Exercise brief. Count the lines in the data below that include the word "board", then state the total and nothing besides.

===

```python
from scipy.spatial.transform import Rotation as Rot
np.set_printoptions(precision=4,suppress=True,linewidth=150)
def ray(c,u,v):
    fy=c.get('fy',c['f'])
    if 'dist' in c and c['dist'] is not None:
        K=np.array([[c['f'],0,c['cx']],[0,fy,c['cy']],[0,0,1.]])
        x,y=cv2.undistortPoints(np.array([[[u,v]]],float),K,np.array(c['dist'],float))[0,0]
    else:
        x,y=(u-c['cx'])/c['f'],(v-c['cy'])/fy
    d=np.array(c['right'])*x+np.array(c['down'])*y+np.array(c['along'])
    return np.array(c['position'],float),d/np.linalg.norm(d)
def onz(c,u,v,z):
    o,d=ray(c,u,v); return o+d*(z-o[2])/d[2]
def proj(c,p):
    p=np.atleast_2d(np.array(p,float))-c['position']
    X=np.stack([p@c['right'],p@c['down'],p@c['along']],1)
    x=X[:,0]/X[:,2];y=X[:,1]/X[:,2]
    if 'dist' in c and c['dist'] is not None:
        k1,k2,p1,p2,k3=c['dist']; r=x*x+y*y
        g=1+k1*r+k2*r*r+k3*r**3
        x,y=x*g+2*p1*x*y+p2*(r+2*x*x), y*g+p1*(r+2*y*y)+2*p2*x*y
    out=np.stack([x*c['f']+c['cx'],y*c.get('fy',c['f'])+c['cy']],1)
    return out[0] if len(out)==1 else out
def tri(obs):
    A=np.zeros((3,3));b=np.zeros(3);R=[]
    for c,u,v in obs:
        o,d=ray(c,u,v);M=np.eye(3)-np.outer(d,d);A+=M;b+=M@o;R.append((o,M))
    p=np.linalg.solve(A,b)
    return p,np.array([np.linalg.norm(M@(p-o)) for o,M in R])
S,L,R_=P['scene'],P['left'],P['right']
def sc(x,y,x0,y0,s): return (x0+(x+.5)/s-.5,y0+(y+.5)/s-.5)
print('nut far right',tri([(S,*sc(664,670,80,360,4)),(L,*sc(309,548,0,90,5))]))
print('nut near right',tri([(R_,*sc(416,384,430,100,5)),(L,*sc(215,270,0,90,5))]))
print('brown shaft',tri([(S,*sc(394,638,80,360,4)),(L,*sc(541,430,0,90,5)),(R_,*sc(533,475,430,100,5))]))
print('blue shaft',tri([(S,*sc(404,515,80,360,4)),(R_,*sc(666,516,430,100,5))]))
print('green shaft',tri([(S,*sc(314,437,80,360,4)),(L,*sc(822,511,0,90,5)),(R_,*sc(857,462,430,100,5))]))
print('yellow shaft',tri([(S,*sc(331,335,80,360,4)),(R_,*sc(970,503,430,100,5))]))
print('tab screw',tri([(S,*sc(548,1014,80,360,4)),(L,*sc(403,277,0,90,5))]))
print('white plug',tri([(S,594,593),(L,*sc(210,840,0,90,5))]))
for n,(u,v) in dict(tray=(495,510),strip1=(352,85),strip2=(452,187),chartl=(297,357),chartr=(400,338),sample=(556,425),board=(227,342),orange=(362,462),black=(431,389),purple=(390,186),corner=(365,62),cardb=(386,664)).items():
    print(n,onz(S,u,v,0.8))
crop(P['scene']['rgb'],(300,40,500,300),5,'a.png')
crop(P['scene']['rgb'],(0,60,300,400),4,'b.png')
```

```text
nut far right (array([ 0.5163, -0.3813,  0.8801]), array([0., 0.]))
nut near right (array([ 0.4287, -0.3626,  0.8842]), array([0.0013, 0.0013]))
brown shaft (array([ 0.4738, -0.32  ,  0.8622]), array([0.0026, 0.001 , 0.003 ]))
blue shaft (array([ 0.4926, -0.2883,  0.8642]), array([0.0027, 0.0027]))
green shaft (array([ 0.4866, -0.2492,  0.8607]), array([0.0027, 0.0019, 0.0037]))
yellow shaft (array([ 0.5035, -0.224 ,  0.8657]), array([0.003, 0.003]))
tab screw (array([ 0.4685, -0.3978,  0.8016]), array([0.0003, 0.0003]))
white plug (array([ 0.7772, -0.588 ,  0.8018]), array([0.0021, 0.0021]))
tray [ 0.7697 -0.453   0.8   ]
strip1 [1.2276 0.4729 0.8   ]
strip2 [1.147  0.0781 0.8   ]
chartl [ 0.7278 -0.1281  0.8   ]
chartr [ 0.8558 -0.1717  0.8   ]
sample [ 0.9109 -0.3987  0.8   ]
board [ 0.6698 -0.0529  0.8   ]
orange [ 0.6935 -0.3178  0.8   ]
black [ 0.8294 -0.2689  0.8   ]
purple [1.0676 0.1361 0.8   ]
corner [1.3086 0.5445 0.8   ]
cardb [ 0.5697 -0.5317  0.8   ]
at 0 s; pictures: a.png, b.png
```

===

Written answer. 2